Recent advances in large language models (LLMs) and LLM-based agents have substantially improved the capabilities of automated theorem proving. However, for problems requiring complex mathematical reasoning, current systems rarely succeed on the first try and must repeatedly modify their proof strategies. Existing approaches for handling failed attempts typically either discard the entire proof and regenerate it from scratch or iteratively fix errors within the proof. The former is inefficient, as it may abandon mostly correct reasoning due to localized errors, while the latter, although preserving prior progress, leads to progressively longer contexts which progressively degrades the model's ability to attend to the remaining unresolved subproblems.
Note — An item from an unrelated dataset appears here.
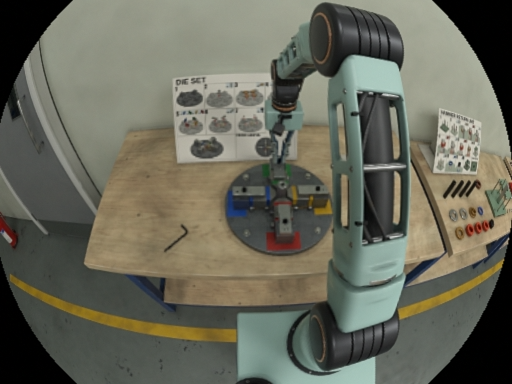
To address this dilemma, we propose Mechanic, a novel agent system that employs a sorry-driven formal decomposition strategy. By leveraging the sorry placeholder in Lean to precisely isolate unresolved subgoals while preserving the surrounding verified proof structure, Mechanic extracts each failed subproblem into a clean, self-contained context and resolves it independently. This avoids both the waste of full regeneration and the excessive context length induced by repeated repairs. Experimental results on challenging mathematical competition benchmarks, including IMO 2025 and Putnam 2025, demonstrate that our agent achieves significant advantages in proving efficiency.

Paper Structure

This paper contains 36 sections, 5 figures, 4 tables, 1 algorithm.

Figures (5)

  • Figure 1: Comparison between informal and formal decomposition. (a) When a formal proof contains an error, previous approaches typically revert to an informal sketch and decompose the problem at the natural-language level, producing three subgoals in this example. (b) In contrast, our method identifies the incorrect block in the formal proof (highlighted in red). Replacing this block with the sorry placeholder yields a sorried proof. Each sorry can be extracted as a new subgoal. In this example, our pipeline requires only one subgoal.
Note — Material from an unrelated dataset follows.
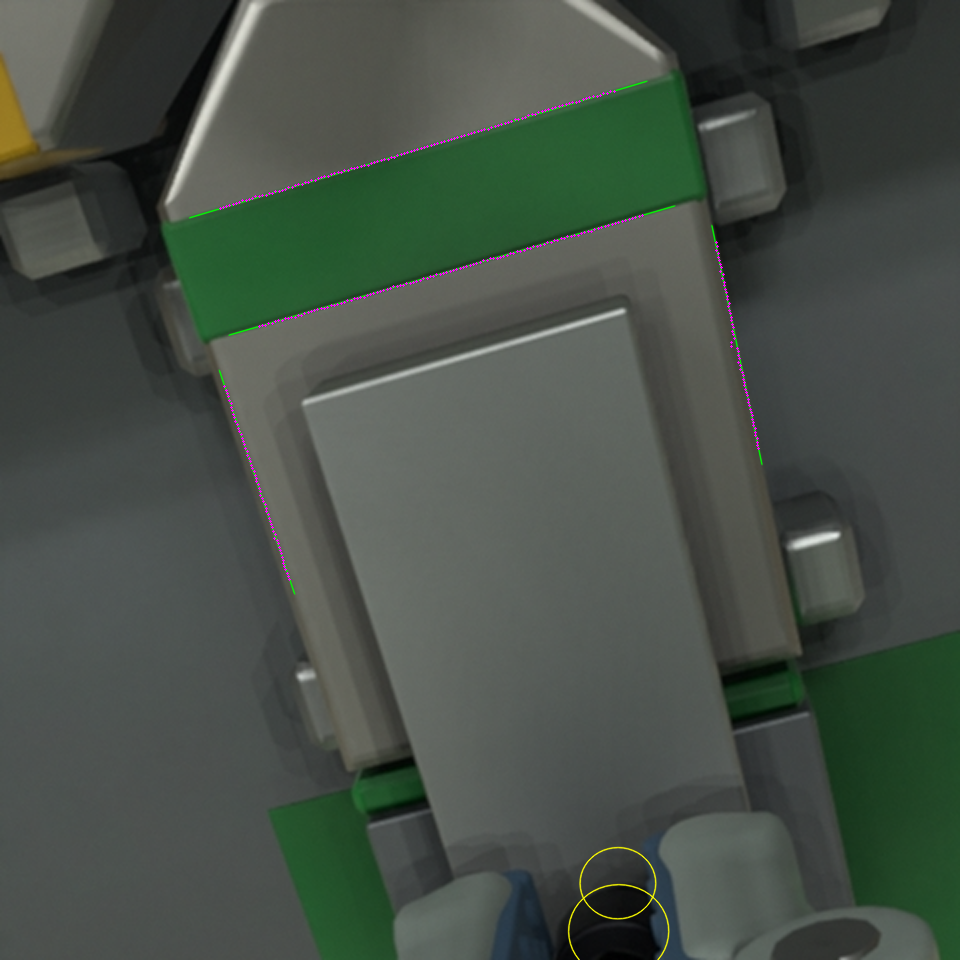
  • Figure 2: Workflow of Mechanic. (1) An informal solution is generated, verified and iteratively improved through a feedback loop. (2) The final informal solution is then translated into a formal proof, which is further revised based on Lean’s feedback. (3) If the proof continues to fail after several revisions, it is transformed into a sorried proof to extract subgoals. (4) Each resulting subgoal is subsequently handled by the same pipeline.
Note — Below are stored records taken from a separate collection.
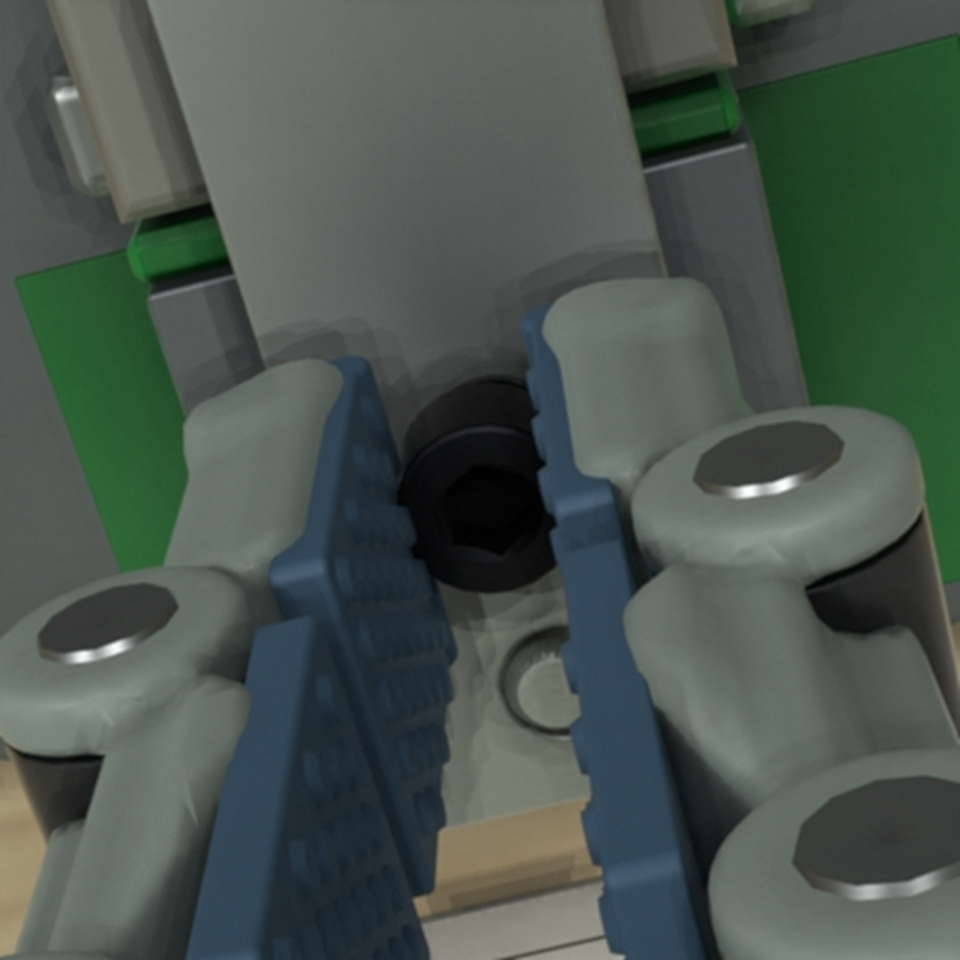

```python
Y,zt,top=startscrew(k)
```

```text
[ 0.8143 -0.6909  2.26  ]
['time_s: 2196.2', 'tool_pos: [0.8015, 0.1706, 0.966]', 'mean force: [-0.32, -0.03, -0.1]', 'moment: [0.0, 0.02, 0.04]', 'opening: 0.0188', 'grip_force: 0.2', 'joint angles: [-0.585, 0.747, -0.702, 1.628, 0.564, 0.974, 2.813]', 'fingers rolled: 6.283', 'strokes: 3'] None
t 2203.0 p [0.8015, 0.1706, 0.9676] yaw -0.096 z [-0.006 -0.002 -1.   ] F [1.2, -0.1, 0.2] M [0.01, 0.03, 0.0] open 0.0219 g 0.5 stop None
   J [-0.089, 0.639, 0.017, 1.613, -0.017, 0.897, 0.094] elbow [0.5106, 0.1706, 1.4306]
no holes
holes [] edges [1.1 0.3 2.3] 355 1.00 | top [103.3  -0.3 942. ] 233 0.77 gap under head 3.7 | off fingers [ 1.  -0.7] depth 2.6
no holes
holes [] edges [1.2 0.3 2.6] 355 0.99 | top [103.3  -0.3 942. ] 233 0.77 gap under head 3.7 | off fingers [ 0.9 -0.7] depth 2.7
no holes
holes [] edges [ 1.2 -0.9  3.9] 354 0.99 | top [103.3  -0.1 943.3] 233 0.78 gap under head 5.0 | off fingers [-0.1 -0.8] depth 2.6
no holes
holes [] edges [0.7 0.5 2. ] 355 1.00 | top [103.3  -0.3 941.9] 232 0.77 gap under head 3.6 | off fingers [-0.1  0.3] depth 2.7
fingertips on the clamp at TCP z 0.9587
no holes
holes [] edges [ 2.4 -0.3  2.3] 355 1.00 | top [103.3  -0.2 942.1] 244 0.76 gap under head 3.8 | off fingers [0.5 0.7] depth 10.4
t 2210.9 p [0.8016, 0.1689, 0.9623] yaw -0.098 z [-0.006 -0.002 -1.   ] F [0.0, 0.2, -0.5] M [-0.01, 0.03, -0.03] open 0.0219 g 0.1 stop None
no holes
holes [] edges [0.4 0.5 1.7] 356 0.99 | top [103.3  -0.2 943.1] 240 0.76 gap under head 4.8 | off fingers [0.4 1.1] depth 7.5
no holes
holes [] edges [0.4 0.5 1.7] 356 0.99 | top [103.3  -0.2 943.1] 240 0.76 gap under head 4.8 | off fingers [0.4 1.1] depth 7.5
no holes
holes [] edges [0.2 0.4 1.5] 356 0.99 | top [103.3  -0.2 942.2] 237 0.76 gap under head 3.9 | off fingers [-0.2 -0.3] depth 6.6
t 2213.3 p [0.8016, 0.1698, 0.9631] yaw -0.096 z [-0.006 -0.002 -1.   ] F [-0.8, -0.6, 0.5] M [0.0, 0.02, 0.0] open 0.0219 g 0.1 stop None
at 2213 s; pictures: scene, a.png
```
  • Figure 3: Example of the subgoal splitting workflow. The proof is first verified by Lean (red block, step 1), and the Sorrifier replaces erroneous parts with sorry placeholders. The goal state of each sorry position is extracted, then converted into new subtheorems (orange blocks, step 2). After a subtheorem is proved, it is integrated back into the original proof at the corresponding location using apply tactic (green text, step 3).
  • Figure 4: Number of nodes in different depth of the proof tree of IMO 2025 P4. The tree of Mechanic is wide but shallow, while others' are relatively deep.
  • Figure 5: Proof tree of the IMO 2025 P3 and P5. The innermost node is the root nodes. Outer small sectors of each sector is the child nodes of that node. The proof tree generated by Mechanic is wide but relatively shallow.